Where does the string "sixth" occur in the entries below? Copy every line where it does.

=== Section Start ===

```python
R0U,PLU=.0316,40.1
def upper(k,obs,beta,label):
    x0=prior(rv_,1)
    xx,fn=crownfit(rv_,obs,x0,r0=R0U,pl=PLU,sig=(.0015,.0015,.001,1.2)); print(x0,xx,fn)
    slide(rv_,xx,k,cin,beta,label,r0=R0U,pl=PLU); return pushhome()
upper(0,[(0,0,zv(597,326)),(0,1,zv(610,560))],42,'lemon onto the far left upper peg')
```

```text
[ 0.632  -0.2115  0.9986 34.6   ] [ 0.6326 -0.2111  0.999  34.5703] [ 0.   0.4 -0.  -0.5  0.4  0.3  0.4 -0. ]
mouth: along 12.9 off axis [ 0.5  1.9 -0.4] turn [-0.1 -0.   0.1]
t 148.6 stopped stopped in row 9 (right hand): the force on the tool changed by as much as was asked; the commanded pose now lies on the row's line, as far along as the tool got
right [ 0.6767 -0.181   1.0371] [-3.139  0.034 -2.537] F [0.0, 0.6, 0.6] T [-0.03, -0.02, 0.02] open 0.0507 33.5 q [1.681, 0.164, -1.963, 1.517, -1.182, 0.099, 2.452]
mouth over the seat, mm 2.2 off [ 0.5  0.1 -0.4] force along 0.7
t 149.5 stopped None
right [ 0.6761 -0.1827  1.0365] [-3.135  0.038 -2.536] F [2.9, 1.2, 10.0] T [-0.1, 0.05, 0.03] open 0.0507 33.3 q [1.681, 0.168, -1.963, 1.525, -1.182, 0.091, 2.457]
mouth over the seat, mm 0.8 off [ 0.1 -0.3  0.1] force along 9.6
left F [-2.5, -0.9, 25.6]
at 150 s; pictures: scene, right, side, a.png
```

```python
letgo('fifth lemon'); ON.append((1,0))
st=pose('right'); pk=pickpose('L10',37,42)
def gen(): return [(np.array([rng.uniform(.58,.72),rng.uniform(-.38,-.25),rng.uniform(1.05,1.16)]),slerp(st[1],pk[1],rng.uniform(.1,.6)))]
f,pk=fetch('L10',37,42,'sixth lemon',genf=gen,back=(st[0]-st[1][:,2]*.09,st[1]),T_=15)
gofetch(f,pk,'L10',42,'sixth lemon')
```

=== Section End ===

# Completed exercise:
f,pk=fetch('L10',37,42,'sixth lemon',genf=gen,back=(st[0]-st[1][:,2]*.09,st[1]),T_=15)
gofetch(f,pk,'L10',42,'sixth lemon')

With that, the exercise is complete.